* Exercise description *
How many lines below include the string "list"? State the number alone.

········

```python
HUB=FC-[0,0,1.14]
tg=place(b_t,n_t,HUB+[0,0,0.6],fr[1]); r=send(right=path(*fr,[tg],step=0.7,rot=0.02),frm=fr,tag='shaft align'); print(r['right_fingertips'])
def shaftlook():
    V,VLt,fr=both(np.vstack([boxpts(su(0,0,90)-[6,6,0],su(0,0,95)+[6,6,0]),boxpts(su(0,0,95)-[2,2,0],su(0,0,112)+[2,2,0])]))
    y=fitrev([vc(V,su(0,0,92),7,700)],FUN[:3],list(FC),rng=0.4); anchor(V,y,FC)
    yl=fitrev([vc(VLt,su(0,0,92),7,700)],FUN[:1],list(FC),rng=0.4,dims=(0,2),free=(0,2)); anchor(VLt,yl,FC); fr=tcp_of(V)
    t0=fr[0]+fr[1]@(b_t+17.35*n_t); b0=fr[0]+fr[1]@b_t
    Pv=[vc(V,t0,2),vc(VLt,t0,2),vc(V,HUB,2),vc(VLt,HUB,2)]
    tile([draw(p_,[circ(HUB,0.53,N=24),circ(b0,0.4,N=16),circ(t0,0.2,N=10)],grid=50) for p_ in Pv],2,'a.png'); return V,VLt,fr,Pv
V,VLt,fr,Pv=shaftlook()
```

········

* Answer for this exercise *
2